This item has been approved year by year for 50 years. I think at various times in the past points of order have been made against it, but it has always been restored in the Senate if it went out in the House, and the House by a vote has subsequently indorsed the item. So that up to this time we have felt it to be our duty, as these items have come to us from the Budget, to insert them in the bill, and we thought we were following the wishes of the House in so doing. But there is a question in my mind as to how long we ought to continue that practice if each year the matter goes out on points of order.

Mr. TUCKER. Has it been put in the Budget?

Mr. CRAMTON. It has been put in the Budget this year.
Mr. TUCKER. Is not that a little unusual or irregular?
Mr. FENN. I suppose they follow precedent a good deal?

Mr. CRAMTON. They do follow precedent. For instance, here and there there are items which are put in the Budget without previous authority of law. For instance, when the President called his farm conference there was no law that authorized the payment of any money to take care of the expenses, but he sent a recommendation to Congress for a supplemental estimate of $50,000 for its expenses, and in that particular case the Appropriations Committee declined to insert it in the deficiency bill on the ground that there was no authority of law for it, but it was called to the attention of the Committee on Agriculture, and we expressed our willingness to be guided by their views and accept any amendment that they might recommend.

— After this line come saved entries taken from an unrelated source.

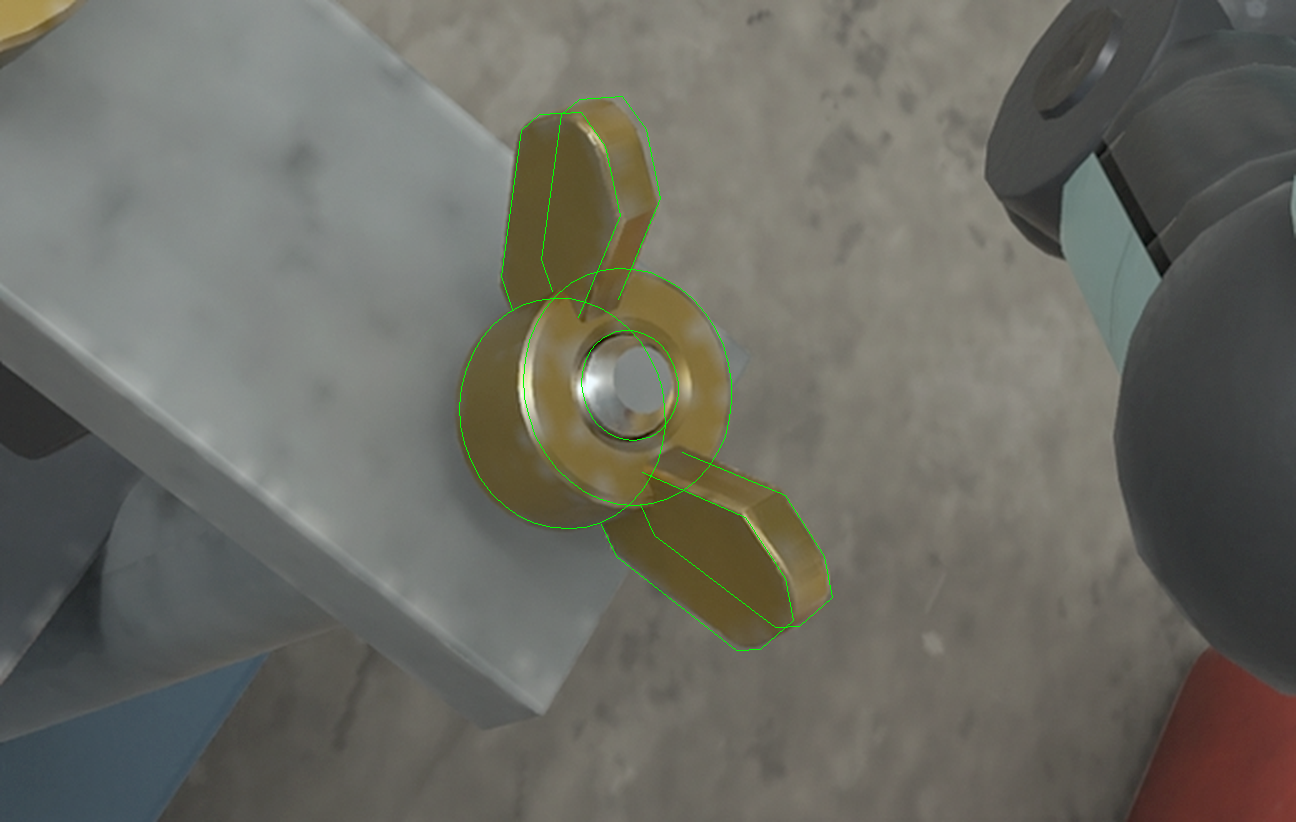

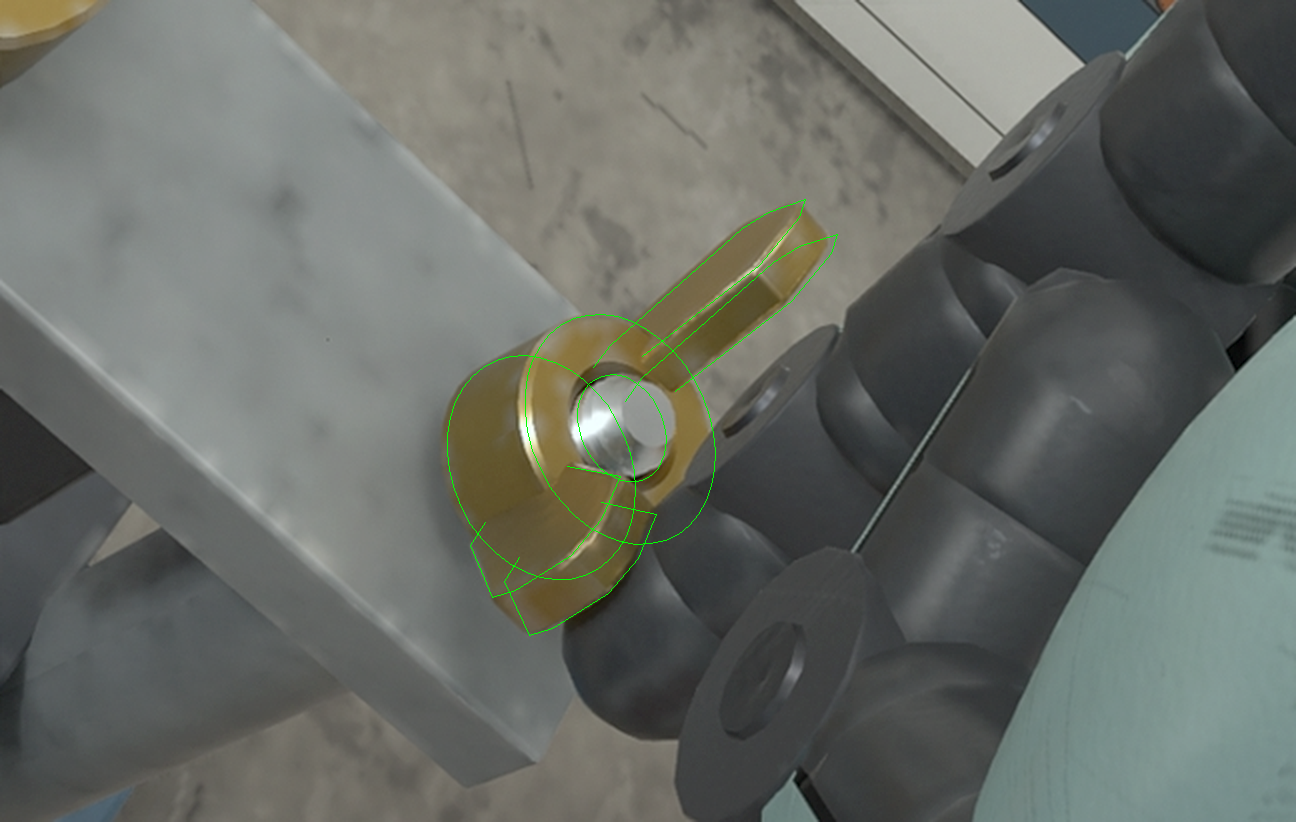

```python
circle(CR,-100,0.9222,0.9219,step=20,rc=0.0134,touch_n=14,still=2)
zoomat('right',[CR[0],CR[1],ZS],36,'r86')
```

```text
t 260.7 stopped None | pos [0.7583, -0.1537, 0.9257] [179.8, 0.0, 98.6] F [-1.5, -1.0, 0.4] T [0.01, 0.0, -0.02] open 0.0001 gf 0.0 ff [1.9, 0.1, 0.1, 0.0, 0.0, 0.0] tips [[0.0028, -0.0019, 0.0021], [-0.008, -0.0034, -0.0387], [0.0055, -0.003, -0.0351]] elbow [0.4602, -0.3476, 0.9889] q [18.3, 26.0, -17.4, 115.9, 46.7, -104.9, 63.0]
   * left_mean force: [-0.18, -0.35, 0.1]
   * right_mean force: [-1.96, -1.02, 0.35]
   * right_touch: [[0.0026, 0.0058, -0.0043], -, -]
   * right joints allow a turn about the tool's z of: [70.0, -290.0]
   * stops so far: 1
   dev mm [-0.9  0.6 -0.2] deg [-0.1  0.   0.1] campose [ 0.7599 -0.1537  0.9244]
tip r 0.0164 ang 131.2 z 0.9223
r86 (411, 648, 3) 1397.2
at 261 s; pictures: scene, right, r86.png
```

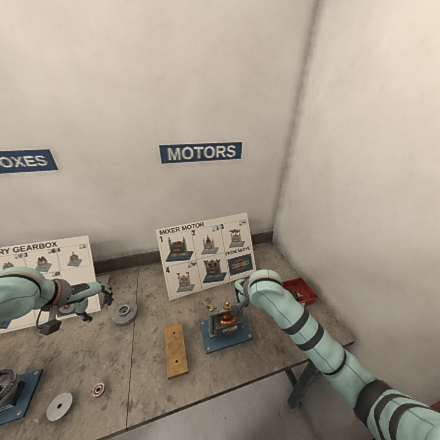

My impression is that they offered an amendment which was subjected to a point of order. However, it is a question in my mind as to how long we ought to continue to put in these items without any legislation. The precise situation was this: The Budget sent in items running somewhere up to $200,000 for the current expenses of the institution, for pay of salaries, improvement of grounds, repair of buildings, etc. About $221,000 is the most that has ever been appropriated in any one year for the current expenses of the institution, and it was about that figure that was recommended this year. We recommended it to the House and it was stricken out on a point of order. In the Senate it has been restored and is now pending in conference. Of course, it will have to come back to the House if the conferees agree to it, and if it is acceptable to them, as I assume it will be, it will come back to the House for a separate vote. There was one other item which was recommended by our committee, an item of $185,000 for one-half the construction cost of a new medical building, the total cost of which was to be $370,000, and as we recommended it to the House, that money was not to be expended until the alumni and other friends of the institution had guaranteed that they would take care of the $130,000 necessary for the equipment of the building We recommended that to the House. It was not carried in the 1926 Budget that was received in December.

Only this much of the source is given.